Tiniest chameleons have most powerful tongues

A new research has unveiled that a certain pygmy chameleons actually have the most powerful tongues. The tiniest chameleons can shoot their tongues out around 2. 5 times their body length to capture preys like cricket or morsel, unveiled the research paper published in the journal Scientific Reports.

Chameleons not only have long tongues, but they are speedy too. Their tongue can accelerate at a rate of up to 264 times the acceleration of gravity. Study researchers have said that the chameleon does need more than 20 milliseconds to grab its prey.


In the study, the researchers have also measured the power output of the chameleon tongues, which was found to be ranging from 1,410 watts per kilogram up to 14,040 watts per kilogram. Study’s lead researcher Christopher V. Anderson said, “In fact, the acceleration and the power output we determined to be the highest acceleration and power output for any movement that's been reported among amniotes”.

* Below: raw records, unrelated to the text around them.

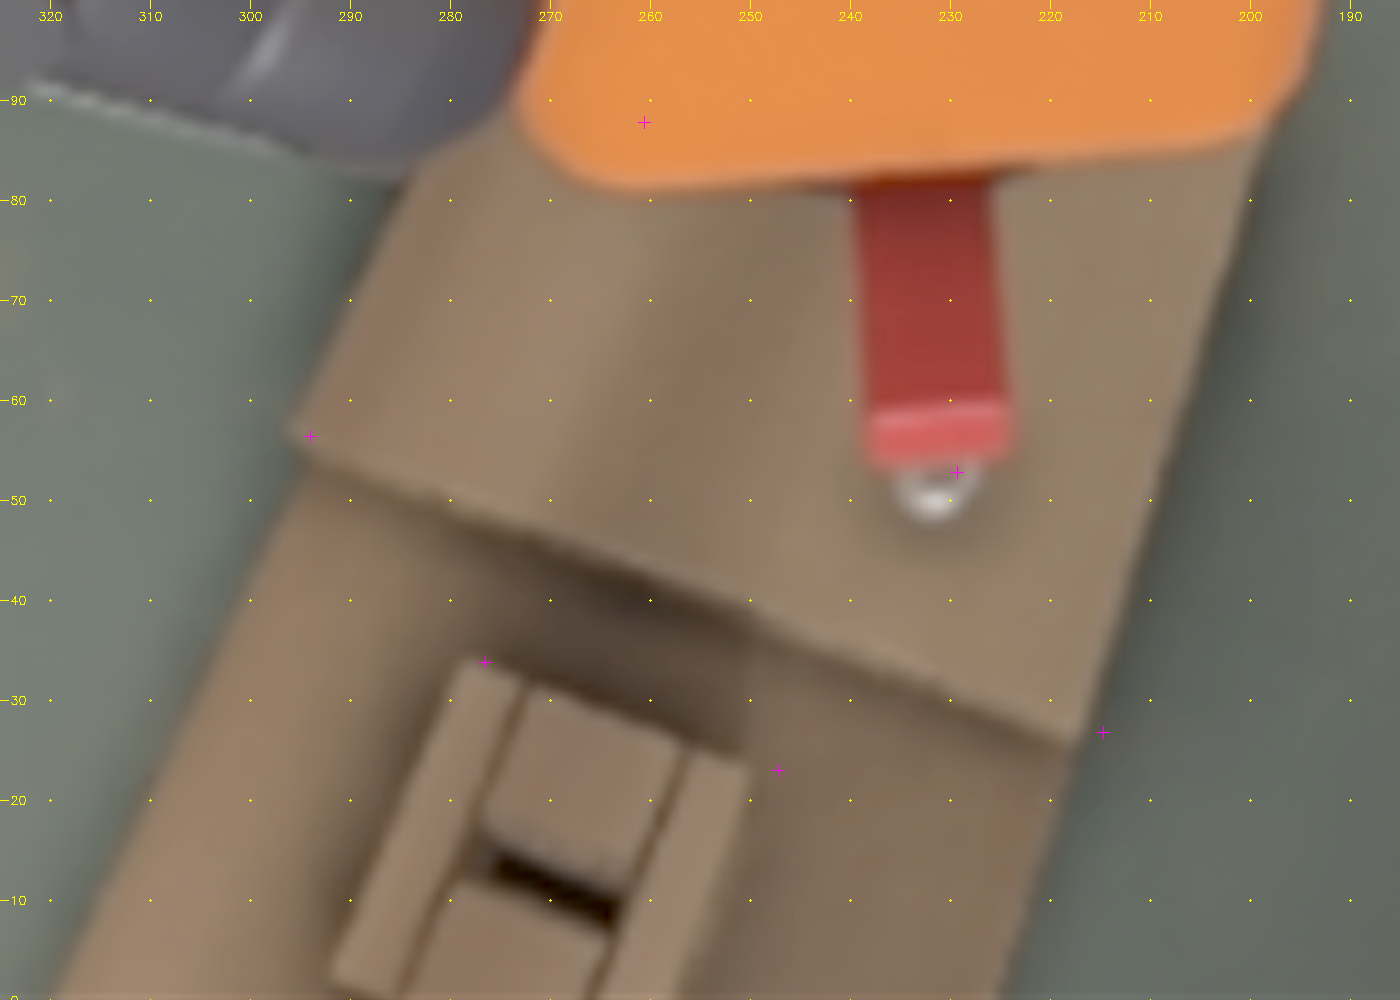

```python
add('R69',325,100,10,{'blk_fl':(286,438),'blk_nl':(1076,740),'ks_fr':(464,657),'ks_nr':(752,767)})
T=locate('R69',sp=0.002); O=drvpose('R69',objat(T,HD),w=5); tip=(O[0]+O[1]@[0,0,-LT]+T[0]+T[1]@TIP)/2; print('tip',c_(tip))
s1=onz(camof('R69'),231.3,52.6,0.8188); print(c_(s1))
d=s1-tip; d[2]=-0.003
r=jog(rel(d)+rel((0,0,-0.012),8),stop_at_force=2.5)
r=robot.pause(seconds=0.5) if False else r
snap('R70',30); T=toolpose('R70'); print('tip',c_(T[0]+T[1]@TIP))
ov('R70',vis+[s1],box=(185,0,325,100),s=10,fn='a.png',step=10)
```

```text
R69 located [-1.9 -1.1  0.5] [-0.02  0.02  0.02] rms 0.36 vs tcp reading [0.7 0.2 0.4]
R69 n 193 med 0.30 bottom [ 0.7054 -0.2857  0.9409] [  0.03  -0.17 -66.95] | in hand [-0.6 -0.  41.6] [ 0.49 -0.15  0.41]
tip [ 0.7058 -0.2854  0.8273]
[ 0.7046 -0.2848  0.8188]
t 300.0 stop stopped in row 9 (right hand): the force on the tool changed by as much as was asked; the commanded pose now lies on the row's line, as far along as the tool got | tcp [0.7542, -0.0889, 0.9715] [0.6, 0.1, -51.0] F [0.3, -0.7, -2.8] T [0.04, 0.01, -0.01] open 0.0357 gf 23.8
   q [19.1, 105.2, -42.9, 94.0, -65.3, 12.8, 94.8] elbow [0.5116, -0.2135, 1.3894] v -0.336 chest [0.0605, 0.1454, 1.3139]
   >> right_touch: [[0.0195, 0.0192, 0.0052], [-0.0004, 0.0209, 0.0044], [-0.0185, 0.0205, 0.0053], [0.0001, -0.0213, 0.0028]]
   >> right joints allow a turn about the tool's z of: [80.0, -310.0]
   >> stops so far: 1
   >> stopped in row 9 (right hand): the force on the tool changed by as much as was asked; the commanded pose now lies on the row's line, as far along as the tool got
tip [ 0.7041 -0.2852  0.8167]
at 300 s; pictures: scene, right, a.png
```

It is the first research, which has focused on small chameleon species. Earlier researches have studied larger chameleon species. Dr. Anderson affirmed that there are 203 species of chameleon and a lot of them are quite small.
By studying the smaller chameleons, the researchers said that they have underestimated the capability of chameleons as a group. The researchers have studied 20 different species on the basis of their different body sizes.
Dr. Anderson said that the 1.85 inches long chameleon was found to have projected its tongue 2.5 times that length. The researchers think that it could due to their metabolism that chameleons perform so well.

Smaller animals need to consume more food than large animals because of how metabolism scales with body size. Dr. Anderson said that the lengthening muscle in the chameleon's tongue stretches the elastic tissues. As the tongue muscle lengthens, it moves over the tapered tip of the tongue skeleton. This shoots the tongue muscle out toward the prey and let the muscle to recoil, which happens in milliseconds.

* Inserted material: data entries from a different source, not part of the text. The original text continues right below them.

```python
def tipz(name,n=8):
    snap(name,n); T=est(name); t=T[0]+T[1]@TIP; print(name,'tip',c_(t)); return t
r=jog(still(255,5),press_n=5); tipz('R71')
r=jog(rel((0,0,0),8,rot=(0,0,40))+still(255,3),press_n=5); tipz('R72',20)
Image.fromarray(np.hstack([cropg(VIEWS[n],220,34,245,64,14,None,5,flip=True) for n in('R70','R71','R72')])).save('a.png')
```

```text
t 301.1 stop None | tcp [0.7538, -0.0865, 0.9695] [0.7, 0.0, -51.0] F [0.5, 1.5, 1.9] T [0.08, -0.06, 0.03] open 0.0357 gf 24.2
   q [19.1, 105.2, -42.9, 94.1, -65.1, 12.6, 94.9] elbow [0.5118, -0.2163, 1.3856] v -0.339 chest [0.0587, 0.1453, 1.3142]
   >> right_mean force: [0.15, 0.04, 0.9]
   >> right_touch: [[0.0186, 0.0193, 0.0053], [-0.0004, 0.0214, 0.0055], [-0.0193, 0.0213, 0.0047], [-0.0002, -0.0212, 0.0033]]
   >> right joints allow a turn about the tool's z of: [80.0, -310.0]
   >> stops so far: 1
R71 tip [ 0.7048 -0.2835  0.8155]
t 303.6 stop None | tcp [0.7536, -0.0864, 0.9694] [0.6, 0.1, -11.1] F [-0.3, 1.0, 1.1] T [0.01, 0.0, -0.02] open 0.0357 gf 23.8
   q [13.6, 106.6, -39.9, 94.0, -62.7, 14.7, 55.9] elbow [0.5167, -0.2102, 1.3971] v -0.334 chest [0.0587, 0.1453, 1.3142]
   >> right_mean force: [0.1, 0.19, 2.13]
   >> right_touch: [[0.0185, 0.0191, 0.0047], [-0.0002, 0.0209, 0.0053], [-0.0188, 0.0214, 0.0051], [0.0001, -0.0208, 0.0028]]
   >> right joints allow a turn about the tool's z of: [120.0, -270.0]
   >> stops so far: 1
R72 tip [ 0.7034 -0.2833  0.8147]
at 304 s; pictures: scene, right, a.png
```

CS Monitor reported that, scientists have long known about the color-changing animals' tricky prey capture. But new research reveals that the tiniest chameleons actually have the most powerful tongues.

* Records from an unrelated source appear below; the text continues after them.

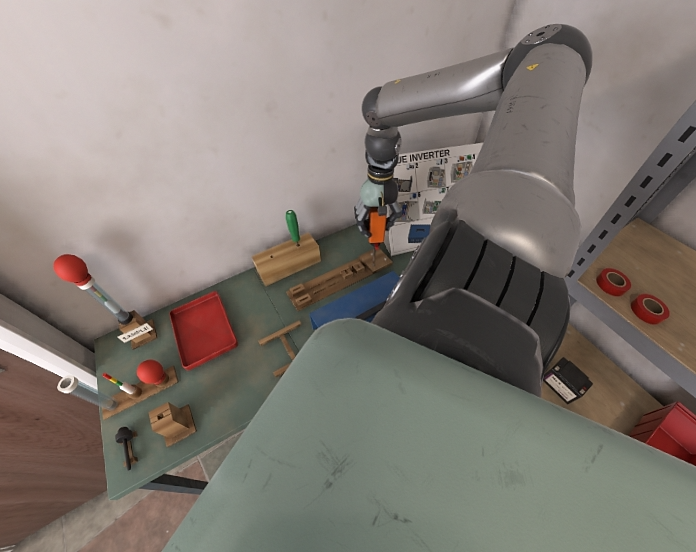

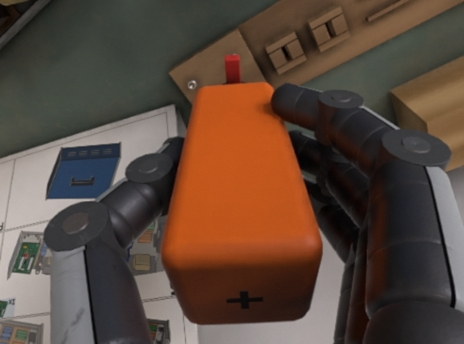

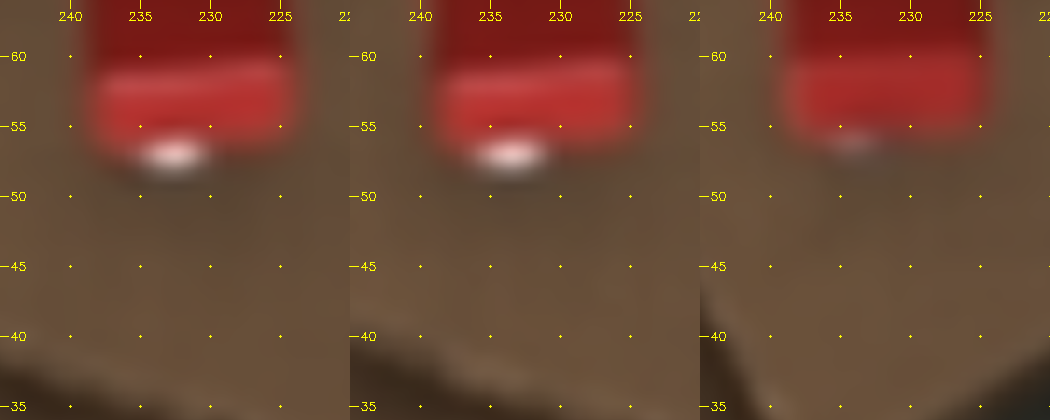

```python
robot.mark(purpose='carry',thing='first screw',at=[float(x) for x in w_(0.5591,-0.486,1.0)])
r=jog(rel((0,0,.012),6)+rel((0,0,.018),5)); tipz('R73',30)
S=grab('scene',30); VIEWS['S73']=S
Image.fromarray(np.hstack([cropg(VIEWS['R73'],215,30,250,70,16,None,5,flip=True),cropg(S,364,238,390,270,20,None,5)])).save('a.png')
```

Chameleons as small as about 1.5 inches long can shoot their tongues out some 2.5 times their body length to capture a cricket or other tasty morsel, according to a study published Monday in the journal Scientific Reports. That's farther than the previously thought maximum of twice the animal's body length.

HuffingtonPost report said, research shows that a chameleon's secret weapon is its ability to "pre-load" large amounts of energy into the tongue's elastic tissue, and this stored energy augments the muscle power used to fling the tongue. And while all chameleons have the same catapult-like apparatus for launching the tongue, smaller chameleons have ones that are larger proportional to their size.

“Smaller species have higher performance than larger species,” Anderson said in a statement.
According to the LA Times, if you’re an unwary fly, here’s a tongue-lashing you won’t see coming. A study of chameleons’ stretchy tongues has found that smaller species, some the size of your thumb, can hurl their sticky lickers with blazing-fast accelerations – up to 264 times the force of gravity.

That, for the record, is roughly five times as fast as larger-bodied chameleons. The findings, published in Scientific Reports, sheds light on how these animals seem to surpass the limitations of their muscle cells – and why they might need to be so speedy.